Sales, excluding partner payouts, were US$63.1 billion in the fourth quarter, the company said on Thursday in a statement. Analysts had projected US$63.2 billion, according to data compiled by Bloomberg. Shares fell more than 3% in extended trading.

The lackluster results come as Google’s core advertising business is under threat on multiple fronts. The US Department of Justice has called for a breakup of the search giant’s ad-technology business over alleged illegal monopolization of the market. And the company’s flagship search business, which drives most of its ad revenue, may be under attack from new entrants. Google last year declared a “code red” in response to Open AI’s popular chatbot, ChatGPT.

Alphabet chief executive officer Sundar Pichai put artificial intelligence front-and-center in his discussion of results, and said the company plans to change the way it reports certain AI activities. Starting this year, DeepMind, a division focused on AI research, will be included in Alphabet’s corporate costs to reflect how the technology is being incorporated into other businesses — rather than as part of “Other Bets”, Alphabet said.

“I’m excited by the AI-driven leaps we’re about to unveil in Search and beyond,” Pichai said in a statement on Thursday. Google will make artificial intelligence-based large language models like LaMDA available “in the coming weeks and months,” he added in his commentary to analysts. Users will soon be able to use language models “as a companion to search”.

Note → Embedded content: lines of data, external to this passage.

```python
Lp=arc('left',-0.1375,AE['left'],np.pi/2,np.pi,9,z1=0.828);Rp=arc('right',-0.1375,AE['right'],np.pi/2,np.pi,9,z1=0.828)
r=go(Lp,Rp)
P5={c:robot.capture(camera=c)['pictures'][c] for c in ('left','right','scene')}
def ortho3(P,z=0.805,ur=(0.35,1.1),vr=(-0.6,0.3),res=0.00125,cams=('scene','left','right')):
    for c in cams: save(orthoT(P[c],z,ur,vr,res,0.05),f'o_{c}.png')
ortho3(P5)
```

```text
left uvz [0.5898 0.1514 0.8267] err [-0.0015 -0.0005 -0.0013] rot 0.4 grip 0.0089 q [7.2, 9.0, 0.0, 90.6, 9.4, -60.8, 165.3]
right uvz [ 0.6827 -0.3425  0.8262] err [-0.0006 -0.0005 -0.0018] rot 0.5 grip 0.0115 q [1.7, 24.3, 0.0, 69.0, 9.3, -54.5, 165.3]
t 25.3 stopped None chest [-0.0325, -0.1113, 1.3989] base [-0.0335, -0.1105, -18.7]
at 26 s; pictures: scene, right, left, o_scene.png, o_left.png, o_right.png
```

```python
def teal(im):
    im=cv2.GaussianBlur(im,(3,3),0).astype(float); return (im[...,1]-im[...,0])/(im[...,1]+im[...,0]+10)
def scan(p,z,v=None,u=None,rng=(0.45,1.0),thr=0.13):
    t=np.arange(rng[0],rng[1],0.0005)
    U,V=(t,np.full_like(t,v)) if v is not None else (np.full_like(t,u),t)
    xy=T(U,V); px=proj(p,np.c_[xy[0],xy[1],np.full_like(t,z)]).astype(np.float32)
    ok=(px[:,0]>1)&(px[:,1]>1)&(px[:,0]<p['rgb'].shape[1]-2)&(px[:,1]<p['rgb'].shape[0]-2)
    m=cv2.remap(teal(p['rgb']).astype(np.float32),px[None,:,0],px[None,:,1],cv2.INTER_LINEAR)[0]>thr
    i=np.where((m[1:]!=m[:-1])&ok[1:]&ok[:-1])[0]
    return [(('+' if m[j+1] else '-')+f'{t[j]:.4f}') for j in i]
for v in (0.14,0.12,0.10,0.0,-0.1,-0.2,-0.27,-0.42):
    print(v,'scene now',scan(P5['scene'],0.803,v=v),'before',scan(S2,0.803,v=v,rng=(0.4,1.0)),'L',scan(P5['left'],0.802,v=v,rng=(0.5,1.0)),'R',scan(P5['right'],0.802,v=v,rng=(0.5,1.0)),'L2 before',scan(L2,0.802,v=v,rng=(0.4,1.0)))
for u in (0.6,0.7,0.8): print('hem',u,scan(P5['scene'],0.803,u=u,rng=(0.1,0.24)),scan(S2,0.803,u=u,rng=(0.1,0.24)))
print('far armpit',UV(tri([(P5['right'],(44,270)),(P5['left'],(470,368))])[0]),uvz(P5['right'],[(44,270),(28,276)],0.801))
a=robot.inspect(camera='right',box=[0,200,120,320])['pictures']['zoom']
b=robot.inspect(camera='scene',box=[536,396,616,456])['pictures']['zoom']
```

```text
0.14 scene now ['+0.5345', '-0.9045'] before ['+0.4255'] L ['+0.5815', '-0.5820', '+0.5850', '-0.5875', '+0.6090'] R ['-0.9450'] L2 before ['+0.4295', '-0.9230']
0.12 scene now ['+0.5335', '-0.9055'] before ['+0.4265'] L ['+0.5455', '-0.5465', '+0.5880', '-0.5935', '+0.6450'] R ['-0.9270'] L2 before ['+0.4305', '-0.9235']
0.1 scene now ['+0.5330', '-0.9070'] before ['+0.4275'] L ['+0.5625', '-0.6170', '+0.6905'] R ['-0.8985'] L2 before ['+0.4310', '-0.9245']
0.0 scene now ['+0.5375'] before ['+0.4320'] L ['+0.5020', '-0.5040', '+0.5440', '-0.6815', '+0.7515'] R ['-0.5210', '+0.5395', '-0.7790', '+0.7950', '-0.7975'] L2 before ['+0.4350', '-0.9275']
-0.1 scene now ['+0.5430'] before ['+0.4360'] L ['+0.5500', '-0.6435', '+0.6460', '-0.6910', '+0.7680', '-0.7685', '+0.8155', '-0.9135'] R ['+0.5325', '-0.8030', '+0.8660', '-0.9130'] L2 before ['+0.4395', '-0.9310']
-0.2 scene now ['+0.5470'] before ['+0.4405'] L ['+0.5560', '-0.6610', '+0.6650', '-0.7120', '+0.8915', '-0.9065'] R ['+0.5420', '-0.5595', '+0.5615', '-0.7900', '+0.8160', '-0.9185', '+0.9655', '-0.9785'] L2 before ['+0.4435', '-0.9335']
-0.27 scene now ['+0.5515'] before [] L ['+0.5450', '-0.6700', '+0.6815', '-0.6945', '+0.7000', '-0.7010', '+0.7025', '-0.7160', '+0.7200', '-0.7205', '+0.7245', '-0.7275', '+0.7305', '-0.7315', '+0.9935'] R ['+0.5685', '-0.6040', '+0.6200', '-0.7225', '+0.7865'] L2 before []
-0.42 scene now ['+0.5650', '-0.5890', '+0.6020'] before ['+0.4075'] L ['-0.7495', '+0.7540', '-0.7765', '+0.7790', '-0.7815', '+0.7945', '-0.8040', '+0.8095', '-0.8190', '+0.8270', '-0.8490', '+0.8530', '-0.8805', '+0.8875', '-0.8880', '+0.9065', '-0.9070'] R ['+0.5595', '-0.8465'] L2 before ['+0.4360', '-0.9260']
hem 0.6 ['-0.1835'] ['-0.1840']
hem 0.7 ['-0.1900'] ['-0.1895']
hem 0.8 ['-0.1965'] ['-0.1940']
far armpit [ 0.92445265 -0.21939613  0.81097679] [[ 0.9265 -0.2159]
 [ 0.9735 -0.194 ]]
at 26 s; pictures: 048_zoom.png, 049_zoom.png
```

The company has acknowledged the challenges it faces with an increased commitment to efficiency. In January, Alphabet slashed 12,000 jobs, or 6% of its global workforce — the largest job cuts in its history. “We’re on an important journey to re-engineer our cost structure in a durable way and to build financially sustainable, vibrant, growing businesses across Alphabet,” Pichai said.

Other major tech firms have done cuts at a similar scale. Meta Platforms Inc, in a call with investors Wednesday after reporting a quarterly sales decline, also promised a leaner, more efficient organisation. 

Google’s ad results align with what its peers are seeing. Executives at Snap Inc and Meta, despite reporting quarterly revenue declines, were cautiously optimistic about a return to growth on the horizon for online advertising.

In the fourth quarter, Google said profit was US$1.05 per share, compared to Wall Street’s US$1.20 per share estimate.

The results were mixed across Alphabet’s sprawling portfolio. Search and other related businesses, Google’s flagship, generated fourth-quarter sales of US$42.6 billion, compared with analysts’ average estimate of US$43.3 billion.

YouTube reported ad sales of US$7.96 billion, compared with Wall Street’s estimate of US$8.3 billion. The division is among the most susceptible to marketers’ pullback in spending. 

“YouTube’s poor performance is a bit of an eyesore,” said Evelyn Mitchell, an analyst with Insider Intelligence. The business has had “rough go of things,” she added, as the app competes for attention with ByteDance Ltd’s wildly popular TikTok, while navigating new ad privacy restrictions on iPhones.

Google’s closely watched cloud unit posted a loss of US$480 million, better than analysts’ projections for a loss of US$862 million. Although the business has yet to turn a profit and trails cloud-computing rivals Inc and Microsoft Corp, the effort is viewed as one of the tech company’s best bets for growth as its search business matures. The unit generated US$7.3 billion in sales, in line with analysts’ estimates.

Alphabet’s Other Bets — a hodgepodge of nascent companies including the self-driving company Waymo and life sciences unit Verily — brought in US$226 million in fourth-quarter revenue while losing US$1.63 billion. In January, before the larger job cuts enacted by the tech giant, Verily cut 15% of its staff as it eliminated some programs and streamlined operations.